28 September 2000, Chelsea berlaga melawan klub Swiss, St. Gallen, di leg kedua babak pertama Liga Europa 1999/2000. Chelsea datang ke markas St. Gallen, Stadion Hardturm, dengan kemenangan 1-0 di leg pertama.
Gabriele Marcotti, jurnalis Italia sekaligus teman dekat Vialli, bercerita bersama James Horncastle dan James 'Jimbo' Richardson dalam Golazzo Podcast bahwa Vialli menonton pertandingan itu.

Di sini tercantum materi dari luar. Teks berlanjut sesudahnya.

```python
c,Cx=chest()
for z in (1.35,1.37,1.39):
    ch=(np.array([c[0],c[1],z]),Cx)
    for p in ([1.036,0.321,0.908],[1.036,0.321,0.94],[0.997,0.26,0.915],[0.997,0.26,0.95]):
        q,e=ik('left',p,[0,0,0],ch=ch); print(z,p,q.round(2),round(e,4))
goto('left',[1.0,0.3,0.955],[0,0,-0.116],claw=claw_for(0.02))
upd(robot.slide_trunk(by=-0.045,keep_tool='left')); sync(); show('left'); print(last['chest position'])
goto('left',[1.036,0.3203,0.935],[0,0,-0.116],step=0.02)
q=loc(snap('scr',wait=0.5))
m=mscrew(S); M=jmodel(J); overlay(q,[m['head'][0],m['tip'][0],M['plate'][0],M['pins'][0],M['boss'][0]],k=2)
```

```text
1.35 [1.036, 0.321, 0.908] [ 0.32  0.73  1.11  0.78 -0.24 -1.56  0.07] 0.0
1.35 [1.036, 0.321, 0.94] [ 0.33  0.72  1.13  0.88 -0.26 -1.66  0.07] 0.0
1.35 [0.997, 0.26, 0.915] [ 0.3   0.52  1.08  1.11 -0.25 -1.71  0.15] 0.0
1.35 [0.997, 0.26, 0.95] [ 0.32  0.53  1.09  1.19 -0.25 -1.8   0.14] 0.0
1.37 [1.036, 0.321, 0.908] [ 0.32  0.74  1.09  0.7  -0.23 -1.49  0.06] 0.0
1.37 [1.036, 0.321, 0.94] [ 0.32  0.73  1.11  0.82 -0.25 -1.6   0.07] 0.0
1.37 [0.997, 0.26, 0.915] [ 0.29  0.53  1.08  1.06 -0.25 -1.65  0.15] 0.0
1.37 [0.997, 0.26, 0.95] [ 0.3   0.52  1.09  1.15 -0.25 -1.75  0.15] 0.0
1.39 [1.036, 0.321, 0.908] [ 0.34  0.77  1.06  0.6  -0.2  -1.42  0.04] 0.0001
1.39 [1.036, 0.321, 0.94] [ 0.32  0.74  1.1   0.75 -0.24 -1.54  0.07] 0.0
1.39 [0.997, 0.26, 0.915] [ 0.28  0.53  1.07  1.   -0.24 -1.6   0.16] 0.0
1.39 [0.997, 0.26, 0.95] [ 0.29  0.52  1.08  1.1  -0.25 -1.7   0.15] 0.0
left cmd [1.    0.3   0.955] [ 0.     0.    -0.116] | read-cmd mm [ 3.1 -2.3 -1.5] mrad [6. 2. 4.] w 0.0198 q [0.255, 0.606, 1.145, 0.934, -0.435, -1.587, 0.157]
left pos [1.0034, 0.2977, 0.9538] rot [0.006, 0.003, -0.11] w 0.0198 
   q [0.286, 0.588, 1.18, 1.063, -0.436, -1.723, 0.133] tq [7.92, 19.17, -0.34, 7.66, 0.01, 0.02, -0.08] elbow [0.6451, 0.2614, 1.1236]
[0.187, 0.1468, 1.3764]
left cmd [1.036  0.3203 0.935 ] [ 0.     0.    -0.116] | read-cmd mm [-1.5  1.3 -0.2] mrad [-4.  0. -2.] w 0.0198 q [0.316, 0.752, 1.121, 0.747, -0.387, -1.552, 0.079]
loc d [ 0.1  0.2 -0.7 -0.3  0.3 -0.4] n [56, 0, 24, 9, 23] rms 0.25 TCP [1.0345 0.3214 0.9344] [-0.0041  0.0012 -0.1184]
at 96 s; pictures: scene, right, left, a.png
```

Chelsea yang diasuh oleh Claudio Ranieri pulang dengan kepala tertunduk. Mereka tersingkir dari kompetisi Eropa akibat kekalahan agregat 1-2. Di leg kedua tersebut, Chelsea tumbang 0-2.
"Kekalahan itu membuat Luca [Vialli] sangat sedih. Setelahnya, ia tidak terlihat menonton pertandingan Chelsea dalam waktu yang lama."
***
Catatan editorial:
Lewat seri 'Invasi Calcio ke Britania ' ini kami akan mengajak Anda berkelana ke dekade 1990-an ketika Premier League masih baru belajar berjalan.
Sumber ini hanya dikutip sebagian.